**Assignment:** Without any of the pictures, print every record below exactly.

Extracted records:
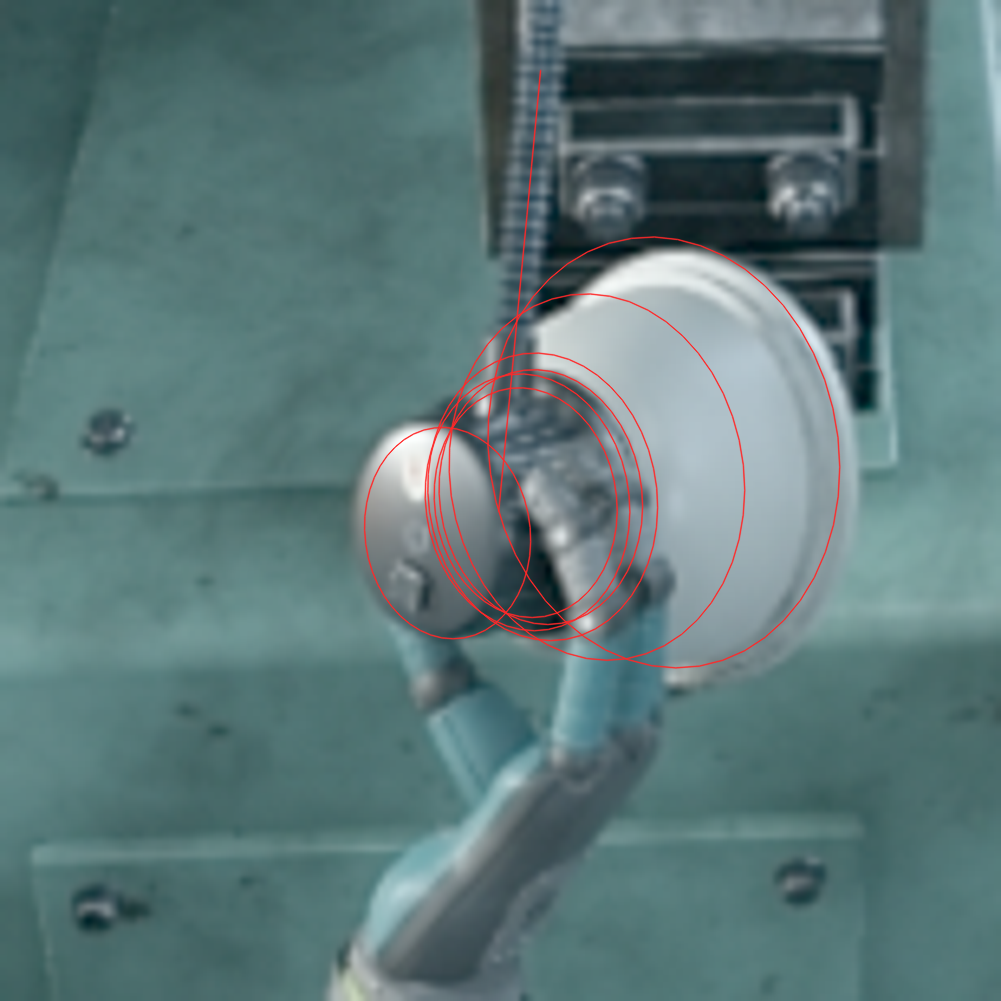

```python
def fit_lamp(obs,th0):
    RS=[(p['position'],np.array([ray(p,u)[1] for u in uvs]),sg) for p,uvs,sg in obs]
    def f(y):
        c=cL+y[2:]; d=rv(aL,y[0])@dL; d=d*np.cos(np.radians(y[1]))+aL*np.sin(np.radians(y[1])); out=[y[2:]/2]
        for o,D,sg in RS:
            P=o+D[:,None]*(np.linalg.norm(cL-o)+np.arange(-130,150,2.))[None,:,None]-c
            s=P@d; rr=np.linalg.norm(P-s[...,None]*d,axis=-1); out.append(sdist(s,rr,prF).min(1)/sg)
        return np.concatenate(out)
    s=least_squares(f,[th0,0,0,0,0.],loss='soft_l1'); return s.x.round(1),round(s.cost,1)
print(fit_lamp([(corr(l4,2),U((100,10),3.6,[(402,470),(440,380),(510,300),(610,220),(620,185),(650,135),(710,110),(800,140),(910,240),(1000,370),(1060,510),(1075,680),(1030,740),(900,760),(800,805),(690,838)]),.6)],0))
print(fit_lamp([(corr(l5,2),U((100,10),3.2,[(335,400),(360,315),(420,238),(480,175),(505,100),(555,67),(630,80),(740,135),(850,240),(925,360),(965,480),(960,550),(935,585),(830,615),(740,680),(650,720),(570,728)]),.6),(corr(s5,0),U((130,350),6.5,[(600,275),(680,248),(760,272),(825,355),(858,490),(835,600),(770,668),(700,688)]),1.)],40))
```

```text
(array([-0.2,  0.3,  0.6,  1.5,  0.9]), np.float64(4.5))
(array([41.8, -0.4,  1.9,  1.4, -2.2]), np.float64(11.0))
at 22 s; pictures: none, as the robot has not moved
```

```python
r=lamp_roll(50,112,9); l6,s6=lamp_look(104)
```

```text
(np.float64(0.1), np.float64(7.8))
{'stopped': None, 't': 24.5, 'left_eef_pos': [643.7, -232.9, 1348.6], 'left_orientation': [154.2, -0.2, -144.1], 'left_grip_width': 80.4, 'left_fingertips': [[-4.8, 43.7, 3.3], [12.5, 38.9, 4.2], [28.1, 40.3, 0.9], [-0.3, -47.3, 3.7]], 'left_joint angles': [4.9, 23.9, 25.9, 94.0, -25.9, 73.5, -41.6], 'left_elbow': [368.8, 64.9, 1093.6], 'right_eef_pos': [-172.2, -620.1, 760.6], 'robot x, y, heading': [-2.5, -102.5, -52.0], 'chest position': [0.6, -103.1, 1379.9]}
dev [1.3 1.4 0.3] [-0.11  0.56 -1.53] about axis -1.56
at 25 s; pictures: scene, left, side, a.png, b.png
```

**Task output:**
```python
def fit_lamp(obs,th0):
    RS=[(p['position'],np.array([ray(p,u)[1] for u in uvs]),sg) for p,uvs,sg in obs]
    def f(y):
        c=cL+y[2:]; d=rv(aL,y[0])@dL; d=d*np.cos(np.radians(y[1]))+aL*np.sin(np.radians(y[1])); out=[y[2:]/2]
        for o,D,sg in RS:
            P=o+D[:,None]*(np.linalg.norm(cL-o)+np.arange(-130,150,2.))[None,:,None]-c
            s=P@d; rr=np.linalg.norm(P-s[...,None]*d,axis=-1); out.append(sdist(s,rr,prF).min(1)/sg)
        return np.concatenate(out)
    s=least_squares(f,[th0,0,0,0,0.],loss='soft_l1'); return s.x.round(1),round(s.cost,1)
print(fit_lamp([(corr(l4,2),U((100,10),3.6,[(402,470),(440,380),(510,300),(610,220),(620,185),(650,135),(710,110),(800,140),(910,240),(1000,370),(1060,510),(1075,680),(1030,740),(900,760),(800,805),(690,838)]),.6)],0))
print(fit_lamp([(corr(l5,2),U((100,10),3.2,[(335,400),(360,315),(420,238),(480,175),(505,100),(555,67),(630,80),(740,135),(850,240),(925,360),(965,480),(960,550),(935,585),(830,615),(740,680),(650,720),(570,728)]),.6),(corr(s5,0),U((130,350),6.5,[(600,275),(680,248),(760,272),(825,355),(858,490),(835,600),(770,668),(700,688)]),1.)],40))
```

```text
(array([-0.2,  0.3,  0.6,  1.5,  0.9]), np.float64(4.5))
(array([41.8, -0.4,  1.9,  1.4, -2.2]), np.float64(11.0))
at 22 s; pictures: none, as the robot has not moved
```

```python
r=lamp_roll(50,112,9); l6,s6=lamp_look(104)
```

```text
(np.float64(0.1), np.float64(7.8))
{'stopped': None, 't': 24.5, 'left_eef_pos': [643.7, -232.9, 1348.6], 'left_orientation': [154.2, -0.2, -144.1], 'left_grip_width': 80.4, 'left_fingertips': [[-4.8, 43.7, 3.3], [12.5, 38.9, 4.2], [28.1, 40.3, 0.9], [-0.3, -47.3, 3.7]], 'left_joint angles': [4.9, 23.9, 25.9, 94.0, -25.9, 73.5, -41.6], 'left_elbow': [368.8, 64.9, 1093.6], 'right_eef_pos': [-172.2, -620.1, 760.6], 'robot x, y, heading': [-2.5, -102.5, -52.0], 'chest position': [0.6, -103.1, 1379.9]}
dev [1.3 1.4 0.3] [-0.11  0.56 -1.53] about axis -1.56
at 25 s; pictures: scene, left, side, a.png, b.png
```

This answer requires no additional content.